人類初の人工衛星は、1957年にソビエト連邦が打ち上げたスプートニク1号である。21世紀初頭までに、数千もの人工衛星が地球周回軌道に打ち上げられた。衛星自体は50カ国以上が保有しているが、衛星の打ち上げ能力は10カ国しか保有していない。
人工衛星の用途は多岐にわたり、一般的なものは、軍事衛星、通信衛星、地球観測衛星、航行衛星、気象衛星、科学衛星などである。詳細はそれぞれの項目を参照。
人工衛星は地球を周回する軌道にあるものが大部分であるが、惑星探査目的で火星や土星などの他の惑星の軌道上にも観測機がいくつか到達しており、各惑星の人工衛星となっている。これらは惑星の観測を行ったり、火星探査機などのように他惑星の表面に着陸した宇宙探査機からの各種観測データを地球まで中継送信している。
歴史
構想
人工衛星がフィクション内で初めて描かれたのはエドワード・エヴァレット・ヘイルの短編小説、『レンガの月』である。この話はThe Atlantic Monthly にて1869年からシリーズ化された[1][2]。この概念が次に登場したのは1879年、ジュール・ヴェルヌの『インド王妃の遺産』である。
1903年、コンスタンチン・ツィオルコフスキーは「反作用利用装置による宇宙探検」(ロシア語: Исследование мировых пространств реактивными приборами)を出版。これは宇宙船を打ち上げるためのロケット工学に関する最初の学術論文だった。ツィオルコフスキーは地球の回る最小の軌道に求められる軌道速度を8km/sと計算し、液体燃料を使用した多段式ロケットならば達成可能であることを示した。また、彼は液体水素と液体酸素の使用を提案した。

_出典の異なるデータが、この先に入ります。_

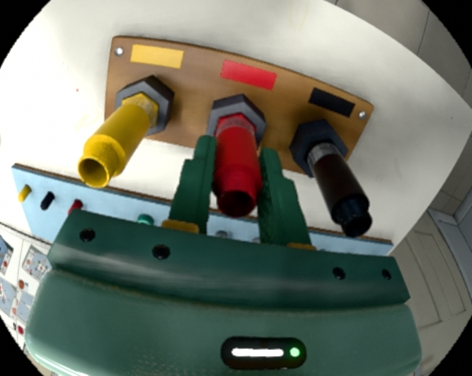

1928年、スロベニアのヘルマン・ポトチェニクがThe Problem of Space Travel — The Rocket Motor(ドイツ語: Das Problem der Befahrung des Weltraums — der Raketen-Motor)を出版し、宇宙旅行と人間の永続的滞在性について述べた。彼は宇宙ステーションを発想し、ステーションの静止軌道計算を行った。彼はまた、人工衛星が平和的・軍事的に地上の観測に使用できることを詳細に記述し、宇宙空間の特殊な状態が科学実験に有意であることや、静止衛星を通信などに利用できることについても述べた。
1945年、アーサー・C・クラークは雑誌ワイヤレス・ワールド上で、通信衛星を用いたマスコミュニケーションの可能を詳細に記述した[3]。また、クラークは人工衛星打ち上げの計画、可能な衛星軌道などについても調査し、3機の静止軌道衛星で地球全体をカバーすることを提案した。
人工衛星の誕生
第二次世界大戦中に開発されたドイツのV2ロケットの技術とその技術者たちによって、アメリカとソ連のロケット技術は急速な進歩を成し遂げ、人工衛星が現実のものとなりつつあった。

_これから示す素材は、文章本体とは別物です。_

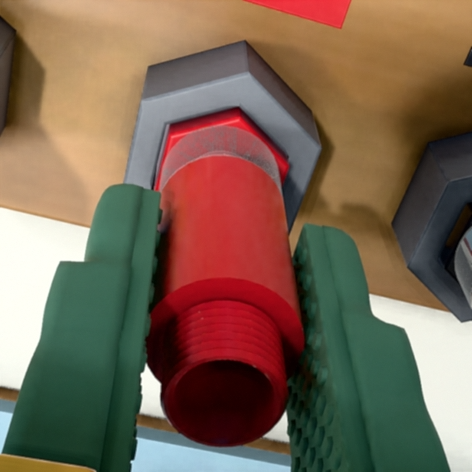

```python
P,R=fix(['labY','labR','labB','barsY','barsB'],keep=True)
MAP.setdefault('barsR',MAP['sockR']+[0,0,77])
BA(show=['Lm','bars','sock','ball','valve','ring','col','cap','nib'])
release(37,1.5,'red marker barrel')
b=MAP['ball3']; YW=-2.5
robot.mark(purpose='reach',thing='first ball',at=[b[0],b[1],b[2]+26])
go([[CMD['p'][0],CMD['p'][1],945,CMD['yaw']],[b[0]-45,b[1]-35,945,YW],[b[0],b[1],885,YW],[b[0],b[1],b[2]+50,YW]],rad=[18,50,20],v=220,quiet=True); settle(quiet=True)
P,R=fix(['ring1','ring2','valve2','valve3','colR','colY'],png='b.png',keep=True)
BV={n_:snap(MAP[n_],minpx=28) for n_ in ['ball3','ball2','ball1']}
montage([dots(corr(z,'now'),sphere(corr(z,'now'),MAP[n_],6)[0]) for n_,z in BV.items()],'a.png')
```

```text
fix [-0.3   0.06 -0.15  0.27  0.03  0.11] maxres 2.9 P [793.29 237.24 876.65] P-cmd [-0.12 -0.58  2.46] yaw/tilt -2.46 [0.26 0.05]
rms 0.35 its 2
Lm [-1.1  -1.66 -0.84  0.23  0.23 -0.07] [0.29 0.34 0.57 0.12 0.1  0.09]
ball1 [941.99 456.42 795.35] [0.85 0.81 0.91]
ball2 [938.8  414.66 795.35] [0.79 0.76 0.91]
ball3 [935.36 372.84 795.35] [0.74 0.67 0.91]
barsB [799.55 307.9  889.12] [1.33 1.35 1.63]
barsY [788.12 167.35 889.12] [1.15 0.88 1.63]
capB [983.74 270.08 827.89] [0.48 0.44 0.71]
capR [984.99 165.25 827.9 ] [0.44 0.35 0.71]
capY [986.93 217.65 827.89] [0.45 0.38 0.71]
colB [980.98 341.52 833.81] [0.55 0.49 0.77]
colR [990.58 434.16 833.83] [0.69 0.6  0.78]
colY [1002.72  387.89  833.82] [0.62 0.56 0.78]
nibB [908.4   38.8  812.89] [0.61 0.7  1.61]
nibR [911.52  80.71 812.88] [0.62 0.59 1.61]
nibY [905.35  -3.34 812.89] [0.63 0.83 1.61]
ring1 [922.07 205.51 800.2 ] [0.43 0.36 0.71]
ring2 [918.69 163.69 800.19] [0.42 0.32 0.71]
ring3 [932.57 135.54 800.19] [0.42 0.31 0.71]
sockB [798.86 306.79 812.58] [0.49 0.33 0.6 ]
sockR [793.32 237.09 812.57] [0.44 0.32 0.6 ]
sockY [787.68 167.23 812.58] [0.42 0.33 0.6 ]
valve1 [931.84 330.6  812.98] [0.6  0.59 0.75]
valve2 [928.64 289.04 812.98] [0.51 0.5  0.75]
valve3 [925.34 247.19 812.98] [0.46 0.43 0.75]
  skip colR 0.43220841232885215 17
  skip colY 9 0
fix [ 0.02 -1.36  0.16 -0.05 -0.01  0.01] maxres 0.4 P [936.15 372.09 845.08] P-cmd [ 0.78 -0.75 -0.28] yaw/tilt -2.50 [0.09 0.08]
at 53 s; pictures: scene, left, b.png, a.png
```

アメリカ合衆国は、1945年より海軍航空局の下、人工衛星の打ち上げを検討してきた。1946年5月に米空軍のランド研究所が提出した報告書、「実験周回宇宙船の予備設計」(Preliminary Design of a Experimental World-Circling Spaceship )には「適当な装置を搭載した人工衛星は20世紀の最も強力な科学ツールの一つになりうる」と述べられており[4]、人工衛星が軍事的重要性を持つとは思っておらず、むしろ科学的、政治的、プロパガンダ的なものと当時見なしていた。アメリカ国防長官は1954年「私は国内の人工衛星計画を知らない」(I know of no American satellite program)と述べた[5]。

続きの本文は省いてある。